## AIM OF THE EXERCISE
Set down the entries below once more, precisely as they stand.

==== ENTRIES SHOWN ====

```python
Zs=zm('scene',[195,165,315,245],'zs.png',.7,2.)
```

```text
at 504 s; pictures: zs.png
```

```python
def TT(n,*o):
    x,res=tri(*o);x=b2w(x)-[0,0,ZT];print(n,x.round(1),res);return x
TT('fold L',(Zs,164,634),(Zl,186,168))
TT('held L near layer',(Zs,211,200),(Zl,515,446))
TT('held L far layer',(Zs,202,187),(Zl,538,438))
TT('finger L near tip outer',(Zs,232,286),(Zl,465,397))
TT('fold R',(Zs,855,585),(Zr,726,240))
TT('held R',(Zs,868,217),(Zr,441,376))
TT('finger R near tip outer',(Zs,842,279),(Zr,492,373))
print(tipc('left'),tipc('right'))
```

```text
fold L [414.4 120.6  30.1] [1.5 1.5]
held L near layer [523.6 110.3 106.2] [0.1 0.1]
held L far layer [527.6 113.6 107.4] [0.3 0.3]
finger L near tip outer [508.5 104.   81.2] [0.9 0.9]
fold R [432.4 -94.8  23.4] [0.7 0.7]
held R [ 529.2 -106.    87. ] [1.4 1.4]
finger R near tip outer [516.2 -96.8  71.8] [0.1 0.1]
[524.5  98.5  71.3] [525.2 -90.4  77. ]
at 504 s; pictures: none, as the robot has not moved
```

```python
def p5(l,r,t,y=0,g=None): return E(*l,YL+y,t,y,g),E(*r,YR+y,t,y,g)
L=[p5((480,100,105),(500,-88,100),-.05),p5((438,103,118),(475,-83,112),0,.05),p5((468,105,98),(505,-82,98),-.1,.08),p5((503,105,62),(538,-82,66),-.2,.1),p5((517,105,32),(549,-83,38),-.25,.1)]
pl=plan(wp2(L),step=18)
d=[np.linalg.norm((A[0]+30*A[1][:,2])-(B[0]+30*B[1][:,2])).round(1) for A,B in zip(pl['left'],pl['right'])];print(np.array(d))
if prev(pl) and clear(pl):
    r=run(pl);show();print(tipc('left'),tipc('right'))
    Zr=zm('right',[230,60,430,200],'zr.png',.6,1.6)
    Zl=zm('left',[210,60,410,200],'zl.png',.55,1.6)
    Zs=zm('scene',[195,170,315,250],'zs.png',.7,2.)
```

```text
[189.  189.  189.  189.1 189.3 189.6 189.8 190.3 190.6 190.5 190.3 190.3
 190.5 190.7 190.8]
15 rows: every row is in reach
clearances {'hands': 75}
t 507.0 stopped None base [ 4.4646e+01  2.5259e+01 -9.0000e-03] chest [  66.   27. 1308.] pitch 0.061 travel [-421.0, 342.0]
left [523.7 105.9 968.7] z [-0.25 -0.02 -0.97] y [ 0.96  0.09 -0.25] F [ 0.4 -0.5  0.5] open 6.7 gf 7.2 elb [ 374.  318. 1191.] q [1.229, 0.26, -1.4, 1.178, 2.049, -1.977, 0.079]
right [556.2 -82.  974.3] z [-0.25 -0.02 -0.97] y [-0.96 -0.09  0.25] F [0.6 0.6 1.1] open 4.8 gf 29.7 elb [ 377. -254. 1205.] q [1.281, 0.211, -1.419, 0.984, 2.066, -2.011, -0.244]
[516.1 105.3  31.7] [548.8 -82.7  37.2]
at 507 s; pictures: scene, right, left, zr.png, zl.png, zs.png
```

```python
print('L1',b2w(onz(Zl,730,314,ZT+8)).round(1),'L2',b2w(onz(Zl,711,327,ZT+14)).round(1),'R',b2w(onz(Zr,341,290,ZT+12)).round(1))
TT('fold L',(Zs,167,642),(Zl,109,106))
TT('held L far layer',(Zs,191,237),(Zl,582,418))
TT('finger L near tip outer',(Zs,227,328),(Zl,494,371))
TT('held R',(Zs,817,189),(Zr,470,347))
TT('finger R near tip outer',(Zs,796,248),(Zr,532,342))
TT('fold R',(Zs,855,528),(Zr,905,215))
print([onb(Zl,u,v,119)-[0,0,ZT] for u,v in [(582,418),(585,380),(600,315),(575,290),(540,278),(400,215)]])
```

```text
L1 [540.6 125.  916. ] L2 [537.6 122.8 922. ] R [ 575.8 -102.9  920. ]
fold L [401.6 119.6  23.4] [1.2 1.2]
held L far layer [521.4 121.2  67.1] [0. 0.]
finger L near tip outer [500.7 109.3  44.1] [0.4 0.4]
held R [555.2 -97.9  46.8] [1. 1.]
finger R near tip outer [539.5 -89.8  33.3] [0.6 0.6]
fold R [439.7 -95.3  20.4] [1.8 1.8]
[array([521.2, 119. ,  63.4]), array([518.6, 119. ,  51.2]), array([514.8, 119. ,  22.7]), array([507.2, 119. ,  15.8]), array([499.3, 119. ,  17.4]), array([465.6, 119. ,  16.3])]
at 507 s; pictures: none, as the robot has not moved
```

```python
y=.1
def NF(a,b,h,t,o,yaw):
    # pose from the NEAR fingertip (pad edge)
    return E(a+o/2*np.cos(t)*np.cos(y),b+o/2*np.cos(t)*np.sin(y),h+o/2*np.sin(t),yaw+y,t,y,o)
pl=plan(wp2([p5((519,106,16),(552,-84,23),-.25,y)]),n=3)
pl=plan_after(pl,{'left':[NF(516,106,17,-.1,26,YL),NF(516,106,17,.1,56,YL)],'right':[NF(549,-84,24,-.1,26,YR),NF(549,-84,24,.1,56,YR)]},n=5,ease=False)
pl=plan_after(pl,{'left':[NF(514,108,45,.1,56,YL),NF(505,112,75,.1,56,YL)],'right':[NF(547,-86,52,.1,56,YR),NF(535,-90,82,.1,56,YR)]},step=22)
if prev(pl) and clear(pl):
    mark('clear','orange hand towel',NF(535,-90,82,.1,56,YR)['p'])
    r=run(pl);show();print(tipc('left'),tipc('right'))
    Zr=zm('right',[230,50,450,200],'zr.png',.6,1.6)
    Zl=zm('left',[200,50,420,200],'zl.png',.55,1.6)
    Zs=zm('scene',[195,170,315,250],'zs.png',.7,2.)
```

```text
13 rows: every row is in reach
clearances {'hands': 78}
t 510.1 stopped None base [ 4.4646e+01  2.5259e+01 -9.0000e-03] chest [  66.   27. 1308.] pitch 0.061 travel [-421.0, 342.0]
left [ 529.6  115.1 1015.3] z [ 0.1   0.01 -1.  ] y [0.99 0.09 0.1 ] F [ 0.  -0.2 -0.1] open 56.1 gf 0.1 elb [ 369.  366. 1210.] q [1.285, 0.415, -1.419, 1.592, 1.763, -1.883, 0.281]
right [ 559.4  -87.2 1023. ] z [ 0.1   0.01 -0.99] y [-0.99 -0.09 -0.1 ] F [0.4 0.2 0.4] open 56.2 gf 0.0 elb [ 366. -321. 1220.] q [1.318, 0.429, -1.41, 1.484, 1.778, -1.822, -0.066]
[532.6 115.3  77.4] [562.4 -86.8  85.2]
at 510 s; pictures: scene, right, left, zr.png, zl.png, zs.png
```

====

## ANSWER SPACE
```python
Zs=zm('scene',[195,165,315,245],'zs.png',.7,2.)
```

```text
at 504 s; pictures: zs.png
```

```python
def TT(n,*o):
    x,res=tri(*o);x=b2w(x)-[0,0,ZT];print(n,x.round(1),res);return x
TT('fold L',(Zs,164,634),(Zl,186,168))
TT('held L near layer',(Zs,211,200),(Zl,515,446))
TT('held L far layer',(Zs,202,187),(Zl,538,438))
TT('finger L near tip outer',(Zs,232,286),(Zl,465,397))
TT('fold R',(Zs,855,585),(Zr,726,240))
TT('held R',(Zs,868,217),(Zr,441,376))
TT('finger R near tip outer',(Zs,842,279),(Zr,492,373))
print(tipc('left'),tipc('right'))
```

```text
fold L [414.4 120.6  30.1] [1.5 1.5]
held L near layer [523.6 110.3 106.2] [0.1 0.1]
held L far layer [527.6 113.6 107.4] [0.3 0.3]
finger L near tip outer [508.5 104.   81.2] [0.9 0.9]
fold R [432.4 -94.8  23.4] [0.7 0.7]
held R [ 529.2 -106.    87. ] [1.4 1.4]
finger R near tip outer [516.2 -96.8  71.8] [0.1 0.1]
[524.5  98.5  71.3] [525.2 -90.4  77. ]
at 504 s; pictures: none, as the robot has not moved
```

```python
def p5(l,r,t,y=0,g=None): return E(*l,YL+y,t,y,g),E(*r,YR+y,t,y,g)
L=[p5((480,100,105),(500,-88,100),-.05),p5((438,103,118),(475,-83,112),0,.05),p5((468,105,98),(505,-82,98),-.1,.08),p5((503,105,62),(538,-82,66),-.2,.1),p5((517,105,32),(549,-83,38),-.25,.1)]
pl=plan(wp2(L),step=18)
d=[np.linalg.norm((A[0]+30*A[1][:,2])-(B[0]+30*B[1][:,2])).round(1) for A,B in zip(pl['left'],pl['right'])];print(np.array(d))
if prev(pl) and clear(pl):
    r=run(pl);show();print(tipc('left'),tipc('right'))
    Zr=zm('right',[230,60,430,200],'zr.png',.6,1.6)
    Zl=zm('left',[210,60,410,200],'zl.png',.55,1.6)
    Zs=zm('scene',[195,170,315,250],'zs.png',.7,2.)
```

```text
[189.  189.  189.  189.1 189.3 189.6 189.8 190.3 190.6 190.5 190.3 190.3
 190.5 190.7 190.8]
15 rows: every row is in reach
clearances {'hands': 75}
t 507.0 stopped None base [ 4.4646e+01  2.5259e+01 -9.0000e-03] chest [  66.   27. 1308.] pitch 0.061 travel [-421.0, 342.0]
left [523.7 105.9 968.7] z [-0.25 -0.02 -0.97] y [ 0.96  0.09 -0.25] F [ 0.4 -0.5  0.5] open 6.7 gf 7.2 elb [ 374.  318. 1191.] q [1.229, 0.26, -1.4, 1.178, 2.049, -1.977, 0.079]
right [556.2 -82.  974.3] z [-0.25 -0.02 -0.97] y [-0.96 -0.09  0.25] F [0.6 0.6 1.1] open 4.8 gf 29.7 elb [ 377. -254. 1205.] q [1.281, 0.211, -1.419, 0.984, 2.066, -2.011, -0.244]
[516.1 105.3  31.7] [548.8 -82.7  37.2]
at 507 s; pictures: scene, right, left, zr.png, zl.png, zs.png
```

```python
print('L1',b2w(onz(Zl,730,314,ZT+8)).round(1),'L2',b2w(onz(Zl,711,327,ZT+14)).round(1),'R',b2w(onz(Zr,341,290,ZT+12)).round(1))
TT('fold L',(Zs,167,642),(Zl,109,106))
TT('held L far layer',(Zs,191,237),(Zl,582,418))
TT('finger L near tip outer',(Zs,227,328),(Zl,494,371))
TT('held R',(Zs,817,189),(Zr,470,347))
TT('finger R near tip outer',(Zs,796,248),(Zr,532,342))
TT('fold R',(Zs,855,528),(Zr,905,215))
print([onb(Zl,u,v,119)-[0,0,ZT] for u,v in [(582,418),(585,380),(600,315),(575,290),(540,278),(400,215)]])
```

```text
L1 [540.6 125.  916. ] L2 [537.6 122.8 922. ] R [ 575.8 -102.9  920. ]
fold L [401.6 119.6  23.4] [1.2 1.2]
held L far layer [521.4 121.2  67.1] [0. 0.]
finger L near tip outer [500.7 109.3  44.1] [0.4 0.4]
held R [555.2 -97.9  46.8] [1. 1.]
finger R near tip outer [539.5 -89.8  33.3] [0.6 0.6]
fold R [439.7 -95.3  20.4] [1.8 1.8]
[array([521.2, 119. ,  63.4]), array([518.6, 119. ,  51.2]), array([514.8, 119. ,  22.7]), array([507.2, 119. ,  15.8]), array([499.3, 119. ,  17.4]), array([465.6, 119. ,  16.3])]
at 507 s; pictures: none, as the robot has not moved
```

```python
y=.1
def NF(a,b,h,t,o,yaw):
    # pose from the NEAR fingertip (pad edge)
    return E(a+o/2*np.cos(t)*np.cos(y),b+o/2*np.cos(t)*np.sin(y),h+o/2*np.sin(t),yaw+y,t,y,o)
pl=plan(wp2([p5((519,106,16),(552,-84,23),-.25,y)]),n=3)
pl=plan_after(pl,{'left':[NF(516,106,17,-.1,26,YL),NF(516,106,17,.1,56,YL)],'right':[NF(549,-84,24,-.1,26,YR),NF(549,-84,24,.1,56,YR)]},n=5,ease=False)
pl=plan_after(pl,{'left':[NF(514,108,45,.1,56,YL),NF(505,112,75,.1,56,YL)],'right':[NF(547,-86,52,.1,56,YR),NF(535,-90,82,.1,56,YR)]},step=22)
if prev(pl) and clear(pl):
    mark('clear','orange hand towel',NF(535,-90,82,.1,56,YR)['p'])
    r=run(pl);show();print(tipc('left'),tipc('right'))
    Zr=zm('right',[230,50,450,200],'zr.png',.6,1.6)
    Zl=zm('left',[200,50,420,200],'zl.png',.55,1.6)
    Zs=zm('scene',[195,170,315,250],'zs.png',.7,2.)
```

```text
13 rows: every row is in reach
clearances {'hands': 78}
t 510.1 stopped None base [ 4.4646e+01  2.5259e+01 -9.0000e-03] chest [  66.   27. 1308.] pitch 0.061 travel [-421.0, 342.0]
left [ 529.6  115.1 1015.3] z [ 0.1   0.01 -1.  ] y [0.99 0.09 0.1 ] F [ 0.  -0.2 -0.1] open 56.1 gf 0.1 elb [ 369.  366. 1210.] q [1.285, 0.415, -1.419, 1.592, 1.763, -1.883, 0.281]
right [ 559.4  -87.2 1023. ] z [ 0.1   0.01 -0.99] y [-0.99 -0.09 -0.1 ] F [0.4 0.2 0.4] open 56.2 gf 0.0 elb [ 366. -321. 1220.] q [1.318, 0.429, -1.41, 1.484, 1.778, -1.822, -0.066]
[532.6 115.3  77.4] [562.4 -86.8  85.2]
at 510 s; pictures: scene, right, left, zr.png, zl.png, zs.png
```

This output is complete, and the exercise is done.